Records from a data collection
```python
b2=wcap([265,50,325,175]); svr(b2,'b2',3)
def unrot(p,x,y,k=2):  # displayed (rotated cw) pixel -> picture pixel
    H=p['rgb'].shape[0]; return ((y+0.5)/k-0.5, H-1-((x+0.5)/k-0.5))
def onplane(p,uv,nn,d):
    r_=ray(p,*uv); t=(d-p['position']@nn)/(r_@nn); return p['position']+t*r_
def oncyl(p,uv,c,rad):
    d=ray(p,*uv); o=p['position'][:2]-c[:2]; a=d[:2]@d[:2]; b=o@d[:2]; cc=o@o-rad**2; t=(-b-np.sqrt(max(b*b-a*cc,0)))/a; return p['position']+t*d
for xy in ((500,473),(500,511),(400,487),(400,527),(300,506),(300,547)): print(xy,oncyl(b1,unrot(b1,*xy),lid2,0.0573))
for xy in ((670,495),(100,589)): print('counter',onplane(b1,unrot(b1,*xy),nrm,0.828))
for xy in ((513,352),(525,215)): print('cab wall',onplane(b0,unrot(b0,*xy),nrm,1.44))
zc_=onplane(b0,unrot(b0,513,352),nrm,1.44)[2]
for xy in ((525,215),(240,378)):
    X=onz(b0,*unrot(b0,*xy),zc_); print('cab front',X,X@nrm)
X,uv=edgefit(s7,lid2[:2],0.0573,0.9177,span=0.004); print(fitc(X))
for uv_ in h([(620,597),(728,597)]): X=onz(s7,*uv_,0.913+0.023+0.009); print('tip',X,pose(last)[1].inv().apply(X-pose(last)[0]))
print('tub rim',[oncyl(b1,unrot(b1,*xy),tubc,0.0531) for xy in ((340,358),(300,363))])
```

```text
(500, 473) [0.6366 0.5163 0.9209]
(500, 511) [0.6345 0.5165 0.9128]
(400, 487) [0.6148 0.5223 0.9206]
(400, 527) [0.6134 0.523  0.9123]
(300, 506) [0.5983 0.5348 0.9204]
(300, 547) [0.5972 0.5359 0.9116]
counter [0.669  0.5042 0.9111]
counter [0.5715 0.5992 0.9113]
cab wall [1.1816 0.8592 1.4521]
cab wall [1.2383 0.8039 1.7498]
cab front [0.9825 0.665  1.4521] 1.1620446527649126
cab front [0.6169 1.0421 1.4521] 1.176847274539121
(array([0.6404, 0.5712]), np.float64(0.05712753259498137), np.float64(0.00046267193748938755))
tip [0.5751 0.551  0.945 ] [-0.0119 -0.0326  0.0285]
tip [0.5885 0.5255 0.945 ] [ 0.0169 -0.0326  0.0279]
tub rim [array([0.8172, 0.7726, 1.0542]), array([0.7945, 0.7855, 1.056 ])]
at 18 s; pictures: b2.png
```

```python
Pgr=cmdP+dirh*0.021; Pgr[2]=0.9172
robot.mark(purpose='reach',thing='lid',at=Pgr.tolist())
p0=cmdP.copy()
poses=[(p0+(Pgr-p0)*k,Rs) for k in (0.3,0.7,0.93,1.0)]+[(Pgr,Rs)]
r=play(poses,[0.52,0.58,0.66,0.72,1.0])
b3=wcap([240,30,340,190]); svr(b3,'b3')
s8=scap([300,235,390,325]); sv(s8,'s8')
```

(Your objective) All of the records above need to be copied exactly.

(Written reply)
```python
b2=wcap([265,50,325,175]); svr(b2,'b2',3)
def unrot(p,x,y,k=2):  # displayed (rotated cw) pixel -> picture pixel
    H=p['rgb'].shape[0]; return ((y+0.5)/k-0.5, H-1-((x+0.5)/k-0.5))
def onplane(p,uv,nn,d):
    r_=ray(p,*uv); t=(d-p['position']@nn)/(r_@nn); return p['position']+t*r_
def oncyl(p,uv,c,rad):
    d=ray(p,*uv); o=p['position'][:2]-c[:2]; a=d[:2]@d[:2]; b=o@d[:2]; cc=o@o-rad**2; t=(-b-np.sqrt(max(b*b-a*cc,0)))/a; return p['position']+t*d
for xy in ((500,473),(500,511),(400,487),(400,527),(300,506),(300,547)): print(xy,oncyl(b1,unrot(b1,*xy),lid2,0.0573))
for xy in ((670,495),(100,589)): print('counter',onplane(b1,unrot(b1,*xy),nrm,0.828))
for xy in ((513,352),(525,215)): print('cab wall',onplane(b0,unrot(b0,*xy),nrm,1.44))
zc_=onplane(b0,unrot(b0,513,352),nrm,1.44)[2]
for xy in ((525,215),(240,378)):
    X=onz(b0,*unrot(b0,*xy),zc_); print('cab front',X,X@nrm)
X,uv=edgefit(s7,lid2[:2],0.0573,0.9177,span=0.004); print(fitc(X))
for uv_ in h([(620,597),(728,597)]): X=onz(s7,*uv_,0.913+0.023+0.009); print('tip',X,pose(last)[1].inv().apply(X-pose(last)[0]))
print('tub rim',[oncyl(b1,unrot(b1,*xy),tubc,0.0531) for xy in ((340,358),(300,363))])
```

```text
(500, 473) [0.6366 0.5163 0.9209]
(500, 511) [0.6345 0.5165 0.9128]
(400, 487) [0.6148 0.5223 0.9206]
(400, 527) [0.6134 0.523  0.9123]
(300, 506) [0.5983 0.5348 0.9204]
(300, 547) [0.5972 0.5359 0.9116]
counter [0.669  0.5042 0.9111]
counter [0.5715 0.5992 0.9113]
cab wall [1.1816 0.8592 1.4521]
cab wall [1.2383 0.8039 1.7498]
cab front [0.9825 0.665  1.4521] 1.1620446527649126
cab front [0.6169 1.0421 1.4521] 1.176847274539121
(array([0.6404, 0.5712]), np.float64(0.05712753259498137), np.float64(0.00046267193748938755))
tip [0.5751 0.551  0.945 ] [-0.0119 -0.0326  0.0285]
tip [0.5885 0.5255 0.945 ] [ 0.0169 -0.0326  0.0279]
tub rim [array([0.8172, 0.7726, 1.0542]), array([0.7945, 0.7855, 1.056 ])]
at 18 s; pictures: b2.png
```

```python
Pgr=cmdP+dirh*0.021; Pgr[2]=0.9172
robot.mark(purpose='reach',thing='lid',at=Pgr.tolist())
p0=cmdP.copy()
poses=[(p0+(Pgr-p0)*k,Rs) for k in (0.3,0.7,0.93,1.0)]+[(Pgr,Rs)]
r=play(poses,[0.52,0.58,0.66,0.72,1.0])
b3=wcap([240,30,340,190]); svr(b3,'b3')
s8=scap([300,235,390,325]); sv(s8,'s8')
```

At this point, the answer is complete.